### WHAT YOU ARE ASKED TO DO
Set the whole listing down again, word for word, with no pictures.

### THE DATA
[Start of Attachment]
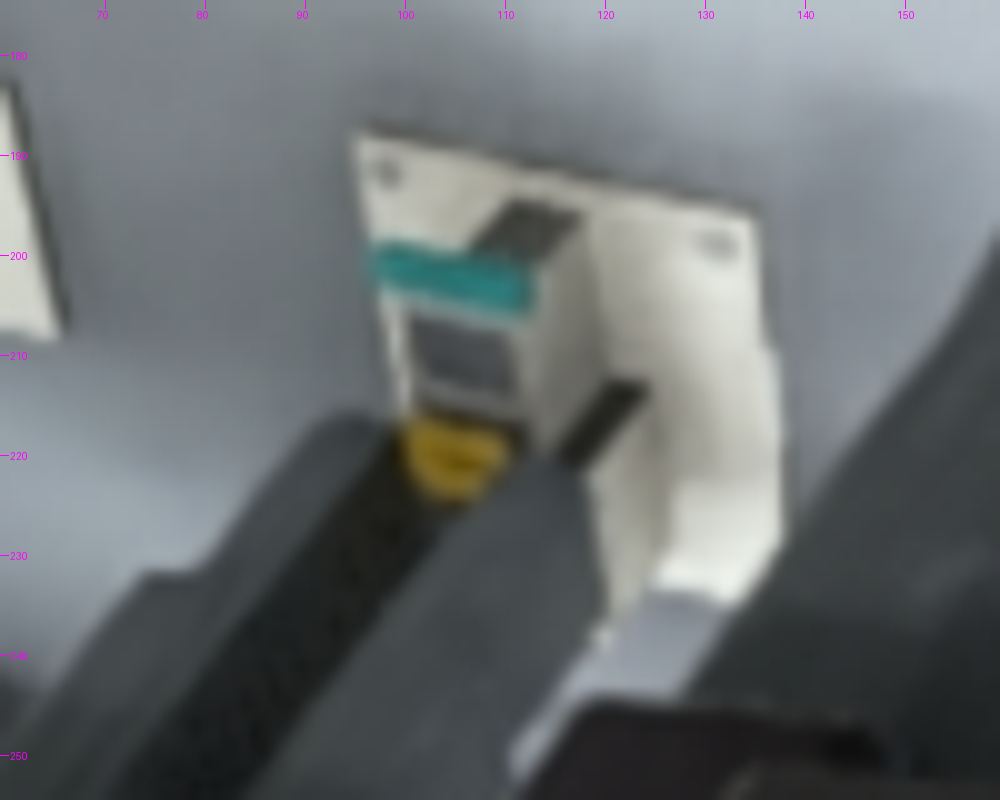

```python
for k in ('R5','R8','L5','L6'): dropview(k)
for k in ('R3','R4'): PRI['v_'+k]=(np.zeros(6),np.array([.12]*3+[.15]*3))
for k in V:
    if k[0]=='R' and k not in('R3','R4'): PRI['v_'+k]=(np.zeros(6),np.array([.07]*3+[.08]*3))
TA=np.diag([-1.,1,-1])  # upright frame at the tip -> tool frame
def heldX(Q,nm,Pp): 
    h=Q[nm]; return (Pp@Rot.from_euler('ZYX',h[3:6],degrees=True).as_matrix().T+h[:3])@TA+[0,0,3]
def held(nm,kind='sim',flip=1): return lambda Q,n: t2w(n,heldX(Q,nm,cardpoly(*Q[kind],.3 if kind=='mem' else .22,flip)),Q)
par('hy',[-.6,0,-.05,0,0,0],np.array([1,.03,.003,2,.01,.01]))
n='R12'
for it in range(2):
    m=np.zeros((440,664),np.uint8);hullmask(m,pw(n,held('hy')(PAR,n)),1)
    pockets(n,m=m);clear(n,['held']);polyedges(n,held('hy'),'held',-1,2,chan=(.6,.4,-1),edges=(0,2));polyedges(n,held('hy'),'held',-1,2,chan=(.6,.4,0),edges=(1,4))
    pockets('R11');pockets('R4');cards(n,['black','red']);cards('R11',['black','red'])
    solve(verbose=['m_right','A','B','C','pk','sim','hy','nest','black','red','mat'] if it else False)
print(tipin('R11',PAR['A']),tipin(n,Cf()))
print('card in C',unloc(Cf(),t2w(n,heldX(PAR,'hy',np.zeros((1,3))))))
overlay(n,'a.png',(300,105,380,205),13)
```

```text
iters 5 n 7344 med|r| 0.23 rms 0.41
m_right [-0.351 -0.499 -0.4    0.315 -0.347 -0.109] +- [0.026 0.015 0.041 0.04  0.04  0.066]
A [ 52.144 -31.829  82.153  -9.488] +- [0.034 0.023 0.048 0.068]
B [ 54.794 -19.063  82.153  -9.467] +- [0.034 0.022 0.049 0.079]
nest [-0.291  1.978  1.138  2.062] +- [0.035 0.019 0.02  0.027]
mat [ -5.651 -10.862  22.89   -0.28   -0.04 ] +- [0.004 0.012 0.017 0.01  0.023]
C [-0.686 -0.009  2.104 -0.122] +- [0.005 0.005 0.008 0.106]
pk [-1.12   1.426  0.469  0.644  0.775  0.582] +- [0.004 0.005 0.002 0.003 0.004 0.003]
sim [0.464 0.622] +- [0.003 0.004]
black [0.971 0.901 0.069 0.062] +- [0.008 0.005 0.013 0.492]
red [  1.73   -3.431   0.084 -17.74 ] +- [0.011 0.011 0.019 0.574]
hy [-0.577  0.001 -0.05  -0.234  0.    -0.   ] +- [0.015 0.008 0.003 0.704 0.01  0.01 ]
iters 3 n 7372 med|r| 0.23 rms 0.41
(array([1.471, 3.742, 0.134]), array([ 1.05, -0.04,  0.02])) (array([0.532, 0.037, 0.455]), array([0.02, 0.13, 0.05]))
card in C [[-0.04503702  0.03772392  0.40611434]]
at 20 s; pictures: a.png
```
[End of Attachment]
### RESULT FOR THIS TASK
```python
for k in ('R5','R8','L5','L6'): dropview(k)
for k in ('R3','R4'): PRI['v_'+k]=(np.zeros(6),np.array([.12]*3+[.15]*3))
for k in V:
    if k[0]=='R' and k not in('R3','R4'): PRI['v_'+k]=(np.zeros(6),np.array([.07]*3+[.08]*3))
TA=np.diag([-1.,1,-1])  # upright frame at the tip -> tool frame
def heldX(Q,nm,Pp): 
    h=Q[nm]; return (Pp@Rot.from_euler('ZYX',h[3:6],degrees=True).as_matrix().T+h[:3])@TA+[0,0,3]
def held(nm,kind='sim',flip=1): return lambda Q,n: t2w(n,heldX(Q,nm,cardpoly(*Q[kind],.3 if kind=='mem' else .22,flip)),Q)
par('hy',[-.6,0,-.05,0,0,0],np.array([1,.03,.003,2,.01,.01]))
n='R12'
for it in range(2):
    m=np.zeros((440,664),np.uint8);hullmask(m,pw(n,held('hy')(PAR,n)),1)
    pockets(n,m=m);clear(n,['held']);polyedges(n,held('hy'),'held',-1,2,chan=(.6,.4,-1),edges=(0,2));polyedges(n,held('hy'),'held',-1,2,chan=(.6,.4,0),edges=(1,4))
    pockets('R11');pockets('R4');cards(n,['black','red']);cards('R11',['black','red'])
    solve(verbose=['m_right','A','B','C','pk','sim','hy','nest','black','red','mat'] if it else False)
print(tipin('R11',PAR['A']),tipin(n,Cf()))
print('card in C',unloc(Cf(),t2w(n,heldX(PAR,'hy',np.zeros((1,3))))))
overlay(n,'a.png',(300,105,380,205),13)
```

```text
iters 5 n 7344 med|r| 0.23 rms 0.41
m_right [-0.351 -0.499 -0.4    0.315 -0.347 -0.109] +- [0.026 0.015 0.041 0.04  0.04  0.066]
A [ 52.144 -31.829  82.153  -9.488] +- [0.034 0.023 0.048 0.068]
B [ 54.794 -19.063  82.153  -9.467] +- [0.034 0.022 0.049 0.079]
nest [-0.291  1.978  1.138  2.062] +- [0.035 0.019 0.02  0.027]
mat [ -5.651 -10.862  22.89   -0.28   -0.04 ] +- [0.004 0.012 0.017 0.01  0.023]
C [-0.686 -0.009  2.104 -0.122] +- [0.005 0.005 0.008 0.106]
pk [-1.12   1.426  0.469  0.644  0.775  0.582] +- [0.004 0.005 0.002 0.003 0.004 0.003]
sim [0.464 0.622] +- [0.003 0.004]
black [0.971 0.901 0.069 0.062] +- [0.008 0.005 0.013 0.492]
red [  1.73   -3.431   0.084 -17.74 ] +- [0.011 0.011 0.019 0.574]
hy [-0.577  0.001 -0.05  -0.234  0.    -0.   ] +- [0.015 0.008 0.003 0.704 0.01  0.01 ]
iters 3 n 7372 med|r| 0.23 rms 0.41
(array([1.471, 3.742, 0.134]), array([ 1.05, -0.04,  0.02])) (array([0.532, 0.037, 0.455]), array([0.02, 0.13, 0.05]))
card in C [[-0.04503702  0.03772392  0.40611434]]
at 20 s; pictures: a.png
```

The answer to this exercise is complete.